Aktuelles zur Expatriatebesteuerung

Zusammenveranlagungswahlrecht für Eheleute ohne Wohnsitz in Deutschland

Der BFH hat zu einer strittigen Frage im Zusammenhang mit dem Zusammenveranlagungswahlrecht von Eheleuten ohne Wohnsitz in Deutschland entschieden (BFH I R 16/14). Umstritten ist, wie in diesen Fällen, die vom Gesetzt vorgesehenen Einkunftsgrenzen zu ermitteln sind. Der BFH hat nun entschieden, dass die von der Finanzverwaltung nach den Vorgaben der Einkommensteuerrichtlinien praktizierte Vorgehensweise nicht rechtmäßig ist.

Worum geht es in der Entscheidung?

Grundsätzlich steht eine Zusammenveranlagung nur Eheleuten offen, die beide einen Wohnsitz in Deutschland haben. Bei Eheleuten mit EU/EWR Staatsangehörigkeit und Wohnsitz in einem EU/EWR Land kommt eine Veranlagung aber auch ohne Wohnsitz in Deutschland in Betracht, wenn

  • einer der Eheleute einen Antrag auf fiktive unbeschränkte Steuerpflicht stellt und
  • die Eheleute beantragen, dass der nichtverdienende Ehegatte für die Anwendung der Regelungen des Splittingverfahrens als unbeschränkt steuerpflichtig gilt.

Für die Behandlung als fiktiv unbeschränkt Steuerpflichtiger muss eine Person ohne Wohnsitz in Deutschland

  • entweder 90 % der Einkünfte in Deutschland versteuern
  • oder weniger als den Grundfreibetrag (8.354 €) im Heimatland versteuern

Um einen Ehegatten für die Anwendung des Splittingverfahrens als unbeschränkt steuerpflichtig zu behandeln, müssen

  • entweder 90 % der Einkünfte der Eheleute in Deutschland der Besteuerung unterliegen
  • oder weniger als das doppelte des Grundfreibetrags (16.708 €) im Heimatland der Besteuerung unterliegen.

In dem vom BFHntschiedenen Fall erzielte nur der Ehemann Einkünfte, von denen in Deutschland ca. 9.000 € der Besteuerung unterlagen.
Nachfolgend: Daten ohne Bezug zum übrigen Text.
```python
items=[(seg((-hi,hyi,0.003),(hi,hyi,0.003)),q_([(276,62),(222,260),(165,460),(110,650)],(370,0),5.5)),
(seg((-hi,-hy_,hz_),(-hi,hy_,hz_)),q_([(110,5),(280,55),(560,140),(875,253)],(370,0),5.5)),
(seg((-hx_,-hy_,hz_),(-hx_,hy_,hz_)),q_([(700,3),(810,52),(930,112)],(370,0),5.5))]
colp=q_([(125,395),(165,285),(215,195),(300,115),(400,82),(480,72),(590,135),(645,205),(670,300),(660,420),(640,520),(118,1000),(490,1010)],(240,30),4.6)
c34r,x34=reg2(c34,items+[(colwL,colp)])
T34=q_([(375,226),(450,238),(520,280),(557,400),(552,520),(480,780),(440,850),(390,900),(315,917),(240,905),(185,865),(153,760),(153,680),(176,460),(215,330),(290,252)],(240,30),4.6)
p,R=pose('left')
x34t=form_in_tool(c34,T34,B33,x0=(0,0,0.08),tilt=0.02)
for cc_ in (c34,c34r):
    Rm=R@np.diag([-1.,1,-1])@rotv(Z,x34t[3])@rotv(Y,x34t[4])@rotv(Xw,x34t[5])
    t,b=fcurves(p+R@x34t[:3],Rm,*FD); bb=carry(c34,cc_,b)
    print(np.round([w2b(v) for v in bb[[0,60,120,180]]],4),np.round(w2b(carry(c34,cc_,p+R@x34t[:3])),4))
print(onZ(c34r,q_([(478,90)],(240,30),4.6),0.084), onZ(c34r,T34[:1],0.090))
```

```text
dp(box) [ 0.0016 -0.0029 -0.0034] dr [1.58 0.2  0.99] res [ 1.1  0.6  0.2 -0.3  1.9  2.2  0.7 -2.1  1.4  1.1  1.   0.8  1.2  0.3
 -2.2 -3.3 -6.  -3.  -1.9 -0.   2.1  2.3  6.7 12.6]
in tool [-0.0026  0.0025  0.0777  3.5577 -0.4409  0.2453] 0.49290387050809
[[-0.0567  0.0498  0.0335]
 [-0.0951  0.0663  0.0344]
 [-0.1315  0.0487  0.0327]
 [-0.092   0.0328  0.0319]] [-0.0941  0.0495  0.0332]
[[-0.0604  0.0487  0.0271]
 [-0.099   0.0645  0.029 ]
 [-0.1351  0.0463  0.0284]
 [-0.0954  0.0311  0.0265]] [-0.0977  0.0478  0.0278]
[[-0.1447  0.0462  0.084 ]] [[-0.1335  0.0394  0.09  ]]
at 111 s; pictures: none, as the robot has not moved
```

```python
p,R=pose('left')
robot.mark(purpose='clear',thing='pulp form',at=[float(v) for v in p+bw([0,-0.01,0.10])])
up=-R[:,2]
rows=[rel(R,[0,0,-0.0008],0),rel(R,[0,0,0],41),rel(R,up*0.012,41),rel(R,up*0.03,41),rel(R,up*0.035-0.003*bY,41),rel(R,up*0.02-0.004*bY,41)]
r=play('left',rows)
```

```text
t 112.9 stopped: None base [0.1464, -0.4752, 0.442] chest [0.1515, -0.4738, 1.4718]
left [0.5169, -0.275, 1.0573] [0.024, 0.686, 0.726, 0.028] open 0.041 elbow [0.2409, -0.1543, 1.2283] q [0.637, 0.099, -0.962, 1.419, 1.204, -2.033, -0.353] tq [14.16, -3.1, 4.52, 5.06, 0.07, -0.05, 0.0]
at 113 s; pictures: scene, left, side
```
In Österreich (dem Wohnsitzstaat) unterlagen ebenfalls ca. 9.000 € der Besteuerung. Das Finanzamt vertrat nun gestützt auf die Einkommensteuerrichtlinien die Auffassung, dass zunächst für den Ehemann alleine zu prüfen sei, ob er 90 % seines Einkommens in Deutschland versteuert oder weniger als der Grundfreibetrag in Österreich versteuert wird. Erst in einem zweiten Schritt sei dann zu prüfen, ob die Einkünfte beider Eheleute zu 90 % der Besteuerung in Deutschland unterliegen oder weniger als das doppelte des Grundfreibetrags in Österreich versteuert werden muss. Da der Ehemann alleine mehr als den Grundfreibetrag in Österreich versteuert, verweigerte das Finanzamt die Zusammenveranlagung (die 90 % Grenze wurde offensichtlich nicht erreicht).
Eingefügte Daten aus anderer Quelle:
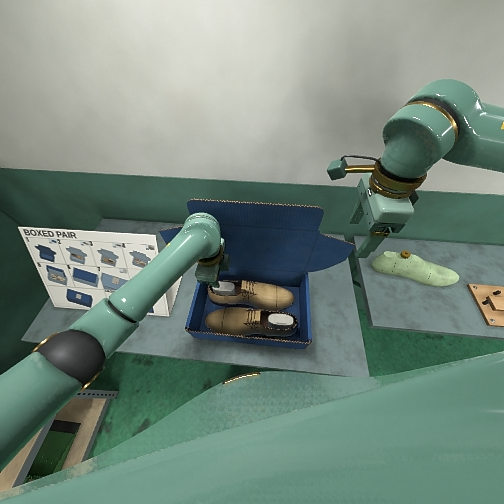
Der BFH hat (wie bereits die Vorinstanz) dagegen entschieden, dass ausschließlich darauf abzustellen ist, ob die Eheleute mit ihrem gemeinsamen Einkommen weniger als das doppelte des Grundfreibetrags in Österreich versteuern. Es hat daher entschieden, dass den Eheleuten der Splittingtarif zu gewähren ist.